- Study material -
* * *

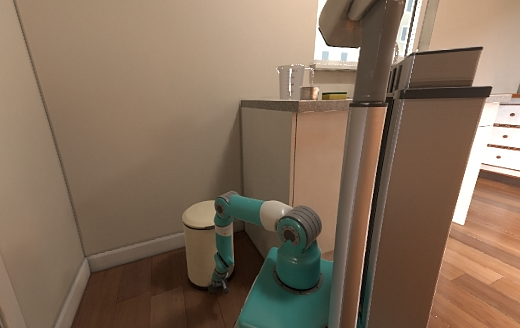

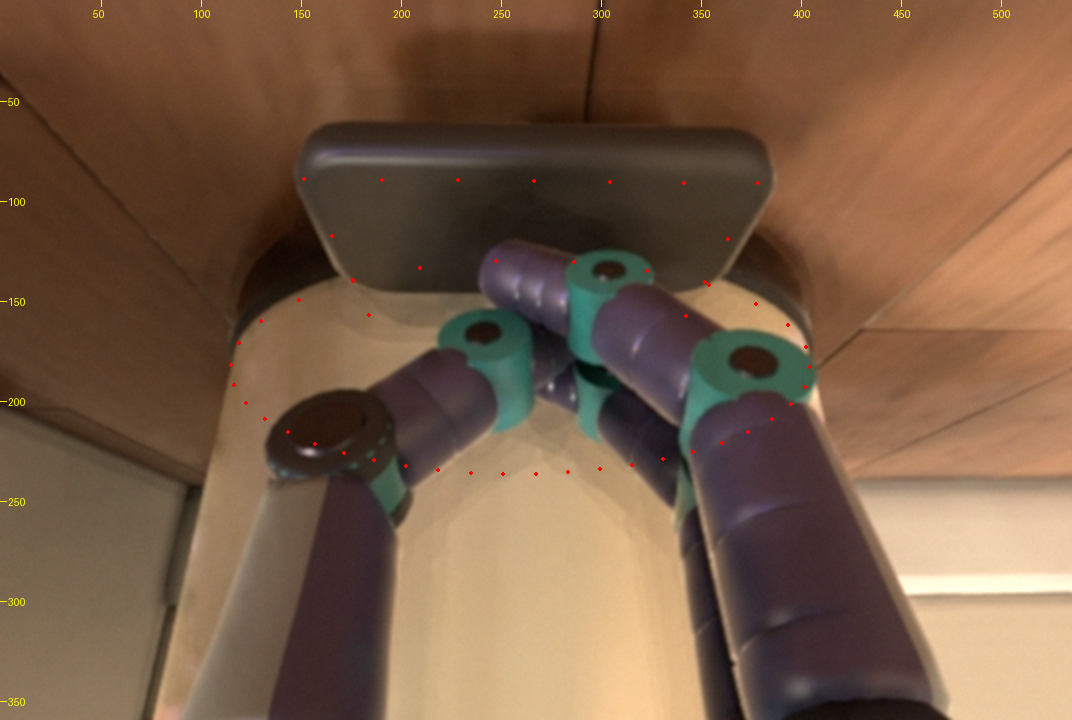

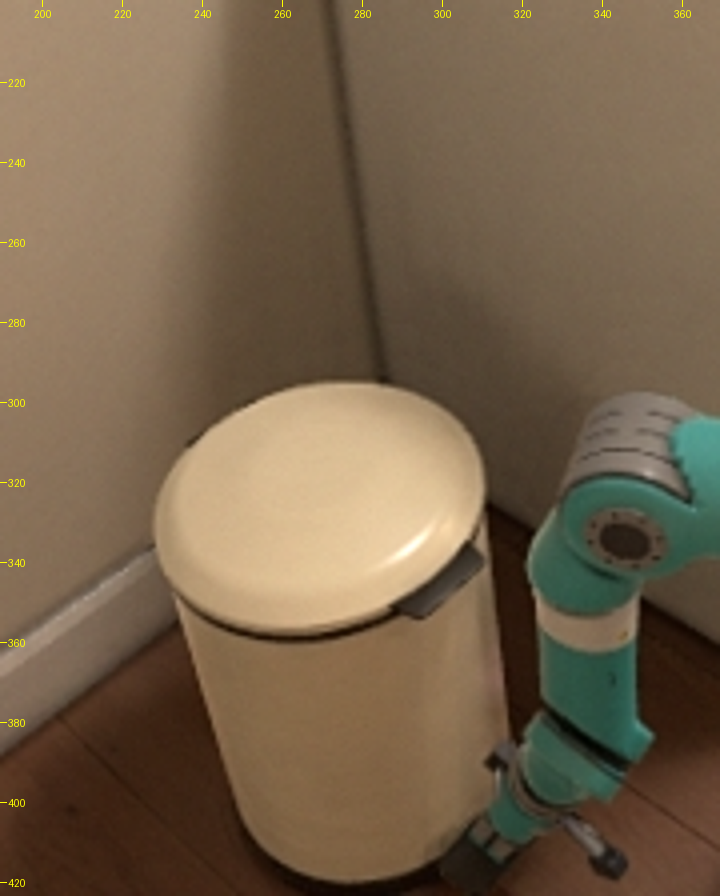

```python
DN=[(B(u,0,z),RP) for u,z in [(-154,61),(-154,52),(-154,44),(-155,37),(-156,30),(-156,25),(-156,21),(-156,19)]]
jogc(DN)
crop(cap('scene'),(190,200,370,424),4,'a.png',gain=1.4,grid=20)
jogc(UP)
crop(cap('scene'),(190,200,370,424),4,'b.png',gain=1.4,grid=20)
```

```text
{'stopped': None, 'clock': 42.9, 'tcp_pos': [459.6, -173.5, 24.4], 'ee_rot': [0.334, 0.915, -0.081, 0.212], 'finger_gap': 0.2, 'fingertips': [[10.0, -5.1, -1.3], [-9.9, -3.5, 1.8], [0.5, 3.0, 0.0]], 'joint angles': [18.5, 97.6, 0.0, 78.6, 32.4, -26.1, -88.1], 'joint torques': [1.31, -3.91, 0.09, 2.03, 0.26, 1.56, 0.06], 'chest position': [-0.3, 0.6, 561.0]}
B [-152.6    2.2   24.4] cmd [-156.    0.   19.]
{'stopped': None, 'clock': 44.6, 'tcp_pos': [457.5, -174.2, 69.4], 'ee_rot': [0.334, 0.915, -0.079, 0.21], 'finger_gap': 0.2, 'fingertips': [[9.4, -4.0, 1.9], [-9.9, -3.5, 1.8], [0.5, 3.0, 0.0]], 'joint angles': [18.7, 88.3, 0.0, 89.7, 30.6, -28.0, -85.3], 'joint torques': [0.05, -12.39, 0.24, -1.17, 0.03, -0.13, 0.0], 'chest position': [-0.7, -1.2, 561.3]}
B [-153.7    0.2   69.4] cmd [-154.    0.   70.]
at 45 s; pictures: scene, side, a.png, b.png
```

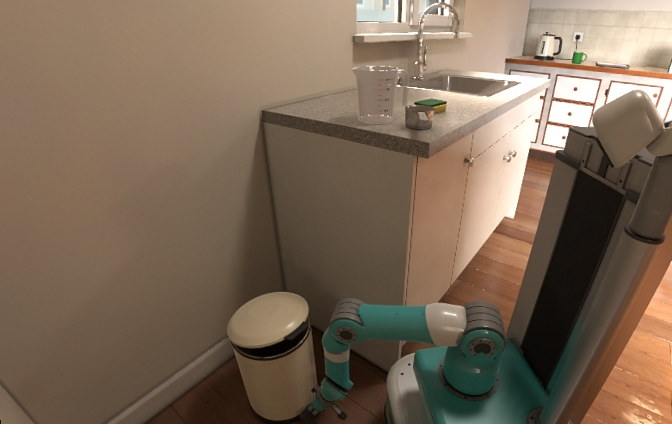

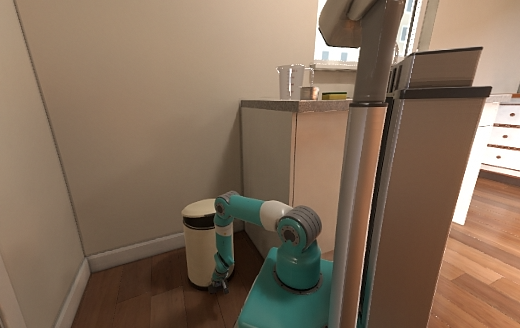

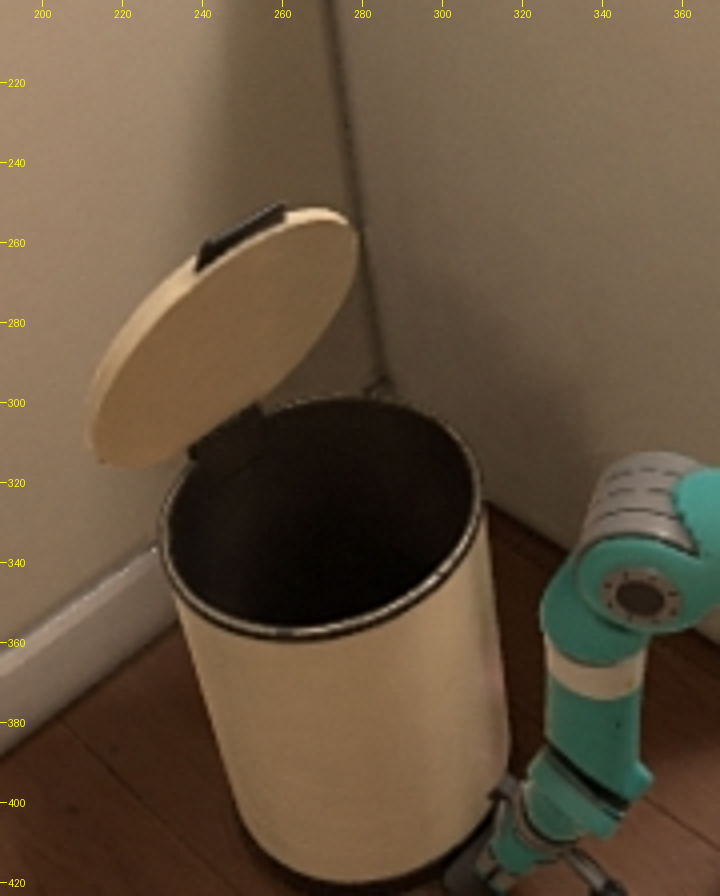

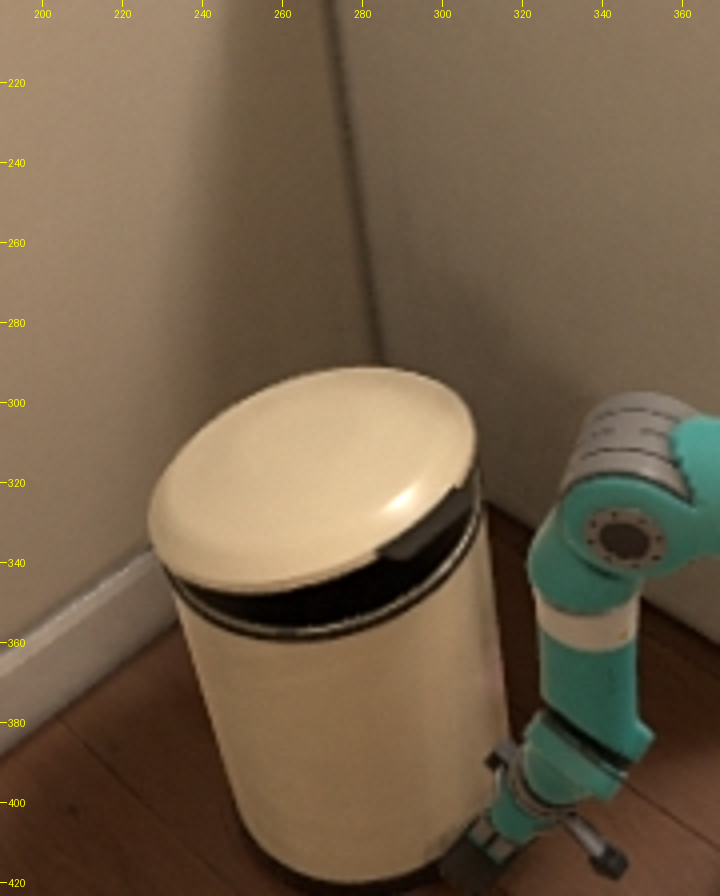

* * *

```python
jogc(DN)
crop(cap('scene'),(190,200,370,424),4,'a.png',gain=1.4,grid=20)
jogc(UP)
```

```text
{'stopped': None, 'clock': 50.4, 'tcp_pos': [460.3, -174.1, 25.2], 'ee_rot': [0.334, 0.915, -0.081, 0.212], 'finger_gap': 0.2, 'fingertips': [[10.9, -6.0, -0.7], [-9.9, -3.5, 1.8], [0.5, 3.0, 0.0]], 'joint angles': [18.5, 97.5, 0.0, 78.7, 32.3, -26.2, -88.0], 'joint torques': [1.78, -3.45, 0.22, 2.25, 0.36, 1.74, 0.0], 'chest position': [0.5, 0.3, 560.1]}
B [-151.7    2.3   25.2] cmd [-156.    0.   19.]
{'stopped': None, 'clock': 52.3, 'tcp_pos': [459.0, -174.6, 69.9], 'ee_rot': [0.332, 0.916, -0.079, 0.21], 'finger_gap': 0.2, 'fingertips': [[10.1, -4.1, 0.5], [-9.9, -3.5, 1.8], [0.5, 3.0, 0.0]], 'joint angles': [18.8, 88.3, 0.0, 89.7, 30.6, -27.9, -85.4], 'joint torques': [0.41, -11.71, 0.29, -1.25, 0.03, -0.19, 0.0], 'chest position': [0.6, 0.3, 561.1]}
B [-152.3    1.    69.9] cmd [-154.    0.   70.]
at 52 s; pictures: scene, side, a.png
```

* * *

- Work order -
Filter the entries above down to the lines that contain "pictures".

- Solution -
at 45 s; pictures: scene, side, a.png, b.png
at 52 s; pictures: scene, side, a.png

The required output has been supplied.